Verkeersmaatregelen en oplossingen voor verkeersproblematieken en dergelijke, horen er
ook in te zitten. Zie het bestemmingsplan van Princenhage, dat wij onlangs van u mochten
ontvangen. Dan heb je zo'n intensief metselwerk vanwege de Wet op de Ruimtelijke
Ordening, dat wij vermoeden dat, als je de maatregelen in een goede samenhang in dat
tijdvak uitvoert, dat een proces is, waarvan je zegt dat je dat niet helemaal wilt
dichttimmeren. Ik heb in de commissie gezegd dat je dat in meerdere of mindere mate
kunt doen naar gelang de maatregelen werken, en dat je ze kunt aanscherpen of
versoepelen. Ik wil wijzen op de complicatie die kan optreden, als we te ver gaan met het
heel erg rigide vaststellen van tijden en aantallen, hoewel ik vind dat de doelstelling moet
worden gehaald, die u in dit raadsvoorstel noemt. Ik noem als voorbeeld de aanleg van
een hoogwaardige openbaar vervoersverbinding, waarvan we nog niet precies weten hoe
die eruit gaat zien, afhankelijk van de mogelijkheden die het MIT ons zal bieden. Ik ga
ervan uit dat de HOV er uiteindelijk zal komen, het Rijk is daarvan ook een voorstander.
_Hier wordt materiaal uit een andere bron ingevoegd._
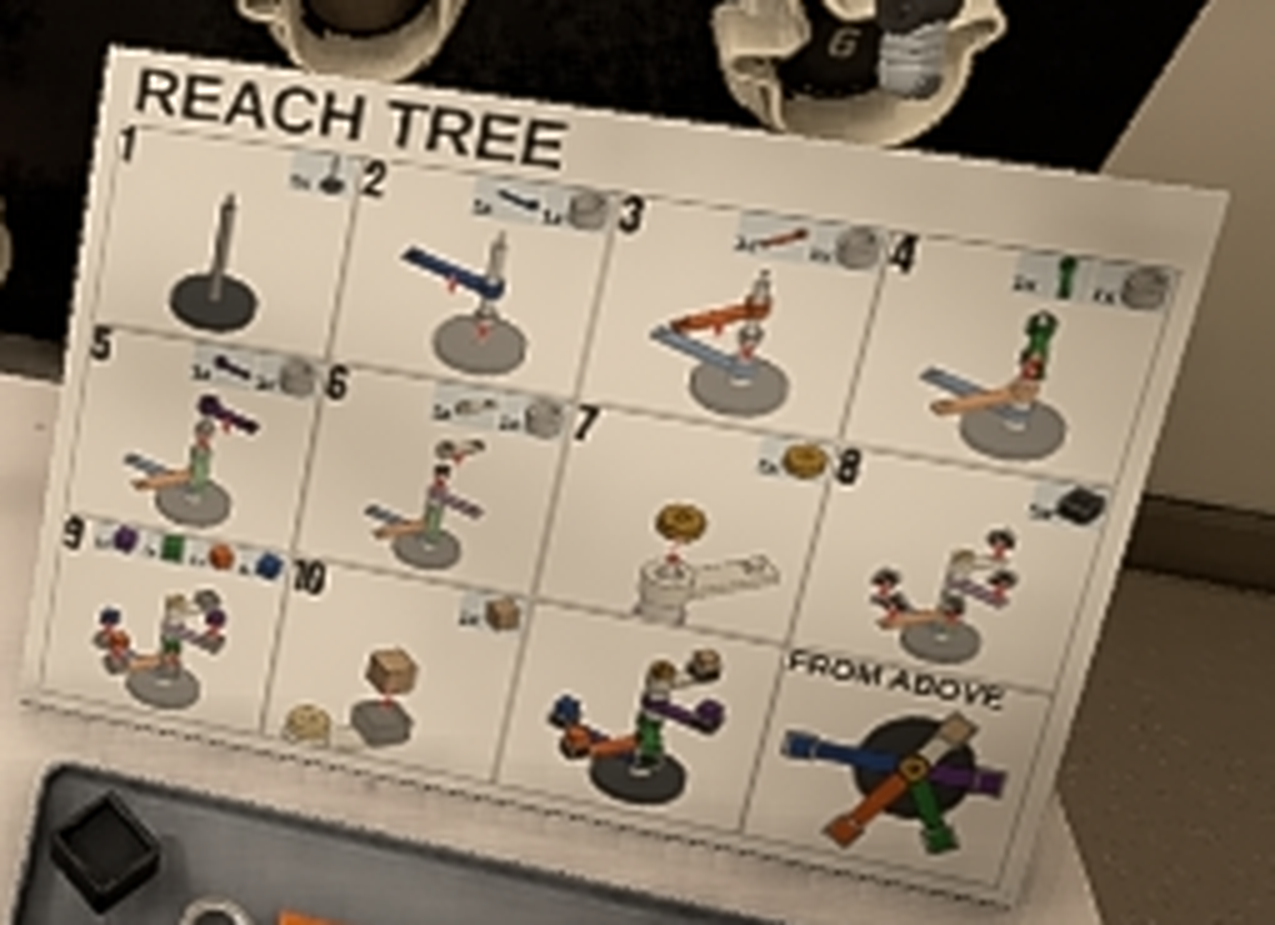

Je
kunt daarbij in de situatie komen dat je procedureel met elkaar in de knel komt,
afhankelijk van de kwaliteit die zo'n hoogwaardige openbaar vervoersverbinding zal
bieden. Ik vind het moeilijk om precies te bepalen waar je met de procedures begint en
waar je ophoudt. Voorlopig houd ik mij er even aan vast dat je achtereenvolgens een
aantal bestemmingsplannen hebt, waarin heel uitdrukkelijk moet worden aangegeven
welke verkeersmaatregelen je moet nemen, hoe die aansluiten bij het raadsvoorstel dat
wij nu vaststellen, met betrekking tot de uiteindelijk te reduceren aantallen bij de
oplevering van de woningen. U geeft dat heel scherp aan. Wij gaan ervan uit dat je met
die maatregelen, in onderlinge samenhang beschreven in bestemmingsplannen, met
elkaar in de procedure een heel eind kunt komen. Ik wacht even op uw bijdrage, ook op
de antwoorden op de vragen die vanavond door collega's zijn gesteld.
De heer DE ROOS
De voorgeschiedenis van dit structuurplan is al weer vrij lang. Serieuze planontwikkeling
met betrekking tot dit gebied heeft al vanaf 1995 plaatsgevonden door middel van de trits
structuurvisie, structuurschets en structuurplan. Al een tijd geleden, in 1997, werd het
volstrekt duidelijk dat de forse uitbreiding van het bebouwde gebied bij Teteringen met
3.000 woningen, een zware wissel zou gaan trekken op dit gebied. En niet bepaald het
minste probleem daarbij was natuurlijk de ontsluiting. Over de Oosterhoutseweg, die al
jaren een drukke verkeersader is en ook een gevaarlijke weg is waar veel ongelukken
gebeuren, is al jaren geroepen dat daar veel aan moet gebeuren. Natuurlijk zou de
realisering van de VINEX op die locatie alleen maar leiden tot een vergroting van de
problemen. Het is dan ook niet voor niets dat de raad al op 6 november 1997 stelde: eerst
de verkeersproblemen oplossen en daarna verder met de planvorming, het 'go, no go'-
besluit. Het structuurplan is inmiddels gemaakt. Consultatie en inspraak hebben
plaatsgevonden. De commissie RO heeft op 11 mei 1999 lang erover vergaderd. Inmiddels
zijn wij, sinds het 'go, no go'-besluit, al weer anderhalf jaar verder. Het resultaat is dat er
voortgezette planvorming is, maar dat er geen oplossing is voor de verkeersproblemen. In
de commissie RO van 11 mei 1999 is al gezegd van de kant van de fractie van GroenLinks
dat er suggesties zijn gedaan, maar dat er niet echt concrete plannen zijn neergelegd. Het
meest concreet is nog het realiseren van verkeerslichten. Er staat niet waar en hoe het
moet worden gerealiseerd. Er wordt bijvoorbeeld gesuggereerd dat het gebruik van de
fiets moet worden bevorderd, en als ik dan in de commissie vraag of dat betekent, dat er
nu eindelijk eens vrij liggende fietspaden zullen worden gerealiseerd, dan krijg ik een
opmerking naar mijn hoofd over het functioneren van mijn twee hersenhelften. In ieder
geval krijg ik geen concreet en zakelijk antwoord. Ik heb al in de commissie gezegd, dat
dit symptomatisch is voor de hardheid en de onderbouwing van de voorgestelde
verkeersmaatregelen: ze zijn dus niet hard, en onvoldoende onderbouwd. De
coalitiepartijen CDA, Partij van de Arbeid en WD zouden het voorstel terugnemen.